Last Updated on 5 de agosto de 2024 by Wine Fun
Como fazer de um limão uma limonada. Atualmente a Áustria é um dos países europeus com legislação mais rigorosa para a produção de vinhos. Além disso, o país alpino conta com um sistema de classificação bastante abrangente, dentre os melhores do mundo. Porém, isso nem sempre foi assim. Foi necessário um enorme escândalo para revolucionar o vinho austríaco.
A eclosão do escândalo ocorreu em 1985, ganhando as manchetes e tendo um impacto devastador sobre as exportações de vinhos austríacos na época. Após denúncias anônimas, laboratórios austríacos, alemães e de outros países detectaram algo muito estranho em diversos vinhos provenientes da Áustria. Foi identificada a presença de dietilenoglicol, uma substância química muitas vezes usadas como ingrediente de anticongelantes, em quantidades muito acima do permitido.
O cenário da época
É fundamental fazer um recuo maior no tempo para entender o cenário em 1985. Já a partir da década de 1970, a Áustria figurava como um dos principais exportadores de vinhos para a Alemanha, com uma concentração significativa em um segmento: vinhos doces. Na época bastante populares e mais baratos, os vinhos doces austríacos supriam as deficiências de produção da Alemanha.

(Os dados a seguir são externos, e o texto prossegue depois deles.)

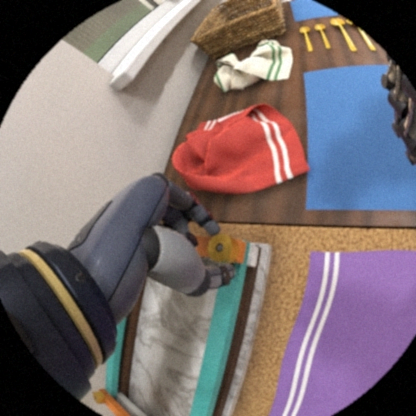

Era um mercado diferente do atual. Quem controlava o engarrafamento e comércio destes vinhos com a Alemanha não eram as vinícolas. Os grandes nomes deste lucrativo negócio eram comerciantes e distribuidores austríacos, que funcionavam como uma espécie de négociants. Compravam mostos ou vinhos das vinícolas austríacas e eram responsáveis pelo engarrafamento e comercialização, sempre com marcas próprias.

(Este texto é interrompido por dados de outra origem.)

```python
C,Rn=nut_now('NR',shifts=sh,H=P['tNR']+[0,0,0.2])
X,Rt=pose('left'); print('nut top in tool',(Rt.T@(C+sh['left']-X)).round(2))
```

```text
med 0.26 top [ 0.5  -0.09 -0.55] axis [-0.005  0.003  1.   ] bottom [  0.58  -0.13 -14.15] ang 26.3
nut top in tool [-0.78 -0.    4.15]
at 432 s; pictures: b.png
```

Pela grande vantagem competitiva dos vinhos austríacos, sobretudo aqueles de regiões como Burgerland, os contratos de exportação para a Alemanha cresceram rapidamente. Porém, dois obstáculos aparecerem: começavam a faltar vinhedos com condições de gerar vinhos doces também na Áustria e as condições climáticas mostraram uma deterioração importante, com várias safras chuvosas. Como equilibrar uma situação de demanda crescente e produção estagnada?
História de detetive
A alternativa escolhida para manter o lucrativo comércio de vinhos doces com a Alemanha foi a pior possível. E o escândalo veio somente à tona por conta de alguns eventos improváveis. Embora já existissem suspeitas quando à capacidade dos négociants austríacos em sustentar as crescentes vendas à Alemanha, não havia indícios de como isso era possível. Porém, isso mudou a partir de dezembro de 1984.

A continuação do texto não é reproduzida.